The Apothecary Diaries, Vol. 1

By Natsu Hyuuga and Touko Shino. Released in Japan as “Kusuriya no Hitorigoto” by Hero Bunko. Released in North America by J-Novel Club. Translated by Kevin Steinbach.

I’ve been waiting for this one for a long time (this first novel came out in Japan in 2014), and it would have taken a major misstep for me not to be delighted by it. Spoiler: there was no major misstep. Now admittedly, I can see that it’s not a book for everyone. If your ideal of a fun light novel is along the lines of Sword Art Online or Haruhi Suzumiya, this is not going to be for you. I almost added A certain Magical Index to the list, but I’ll be honest: if you read Index for the political infighting (there must be some who do), this is your sort of book. It will also appeal to fans of Ascendance of a Bookworm, Accomplishments of the Duke’s Daughter and other series heavy on worldbuilding. But most importantly, this will appeal to fans of the classic mystery. Maomao is a reluctant forensic detective, but that is what she is called on to be here, and she excels.

The story opens in the Emperor’s vast royal palace, with our heroine, Maomao, already working there. She was kidnapped while in the woods one day and sold to the palace by “merchants”. For the most part, she does laundry and tries to keep a low profile… till she notices that two of the Emperor’s consorts, and their children, have taken ill with what Maomao (and the reader) can clearly see is mercury poisoning. She tries to subtly convey this, but is discovered by Jinshi, a eunuch who works for the Emperor, and is promoted to be poison tester for the consort whose life she saved. As the book goes on, Maomao finds herself getting involved with more poisonings, assassination attempts, and even standard bullying. The reader, meanwhile, discovers that Maomao is far from the stock shoujo light novel heroine… and even the stoic ones aren’t quite as odd as she is.

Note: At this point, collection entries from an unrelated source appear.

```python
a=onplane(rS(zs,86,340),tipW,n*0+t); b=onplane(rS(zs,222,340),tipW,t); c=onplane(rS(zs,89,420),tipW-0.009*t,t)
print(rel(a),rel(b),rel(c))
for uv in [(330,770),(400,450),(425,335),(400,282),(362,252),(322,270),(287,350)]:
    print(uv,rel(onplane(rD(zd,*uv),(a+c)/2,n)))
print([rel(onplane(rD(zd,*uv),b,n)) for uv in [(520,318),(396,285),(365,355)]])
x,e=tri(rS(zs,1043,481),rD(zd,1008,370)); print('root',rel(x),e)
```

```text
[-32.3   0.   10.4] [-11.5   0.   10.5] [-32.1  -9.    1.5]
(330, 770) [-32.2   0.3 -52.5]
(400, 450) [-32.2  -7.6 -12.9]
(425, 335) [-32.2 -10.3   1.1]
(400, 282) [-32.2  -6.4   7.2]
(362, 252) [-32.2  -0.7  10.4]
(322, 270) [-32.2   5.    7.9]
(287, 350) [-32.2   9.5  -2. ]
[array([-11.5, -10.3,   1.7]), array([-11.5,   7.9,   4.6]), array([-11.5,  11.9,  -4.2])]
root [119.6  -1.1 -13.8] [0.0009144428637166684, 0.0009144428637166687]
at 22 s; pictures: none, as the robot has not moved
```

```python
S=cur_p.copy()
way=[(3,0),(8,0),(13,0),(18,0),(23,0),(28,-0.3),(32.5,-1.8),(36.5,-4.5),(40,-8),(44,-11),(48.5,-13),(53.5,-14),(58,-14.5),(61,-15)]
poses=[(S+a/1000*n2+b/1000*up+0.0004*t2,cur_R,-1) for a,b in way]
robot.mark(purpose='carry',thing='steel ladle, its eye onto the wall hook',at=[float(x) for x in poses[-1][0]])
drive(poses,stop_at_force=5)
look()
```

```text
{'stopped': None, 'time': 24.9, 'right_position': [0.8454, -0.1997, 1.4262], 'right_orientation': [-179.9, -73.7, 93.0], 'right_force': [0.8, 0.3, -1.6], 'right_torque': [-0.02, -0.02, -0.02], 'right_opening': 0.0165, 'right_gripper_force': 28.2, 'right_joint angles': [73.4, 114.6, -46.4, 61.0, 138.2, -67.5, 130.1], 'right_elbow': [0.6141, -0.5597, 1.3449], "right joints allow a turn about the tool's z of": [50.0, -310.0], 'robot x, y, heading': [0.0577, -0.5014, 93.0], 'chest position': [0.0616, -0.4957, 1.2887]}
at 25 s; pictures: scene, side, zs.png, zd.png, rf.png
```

As you might guess, Maomao is the number one reason to read this. Her matter-of-fact dialogue and banter with Jinshi is beautiful (the translation shines throughout), and you can see exactly why Jinshi grows so attached to her so fast – she sees through his pretty face for the manipulator he really is, and looks at him “like a worm” – something that I’d say would turn him on if he weren’t a eunuch. (That said, I will not be too surprised if he has a secret to hide about that.) Maomao’s detective work is excellent, both when she’s in her wheelhouse of poisons and also when she’s having to guess motive and opportunity. And, well, she’s weird – curiosity always wins out for her, even when it comes to potentially lethal drugs or foods. I also liked the consorts and the wars between them, from the far too young girl who is passively bullied by her attendants, to the older one with a past to hide, to the sexy one who is on the outs with the Emperor till Maomao gives a very obvious – and hilarious – implied suggestion – as well as Maomao’s own savvy mistress.

The book ends in such a way that it could have been a one-shot, but there are nine volumes to date in Japan, and it has a manga that is being published here by Square Enix. Very much driven by the mysteries and its heroine, I found I was unable to put this book down. Bring on the second volume.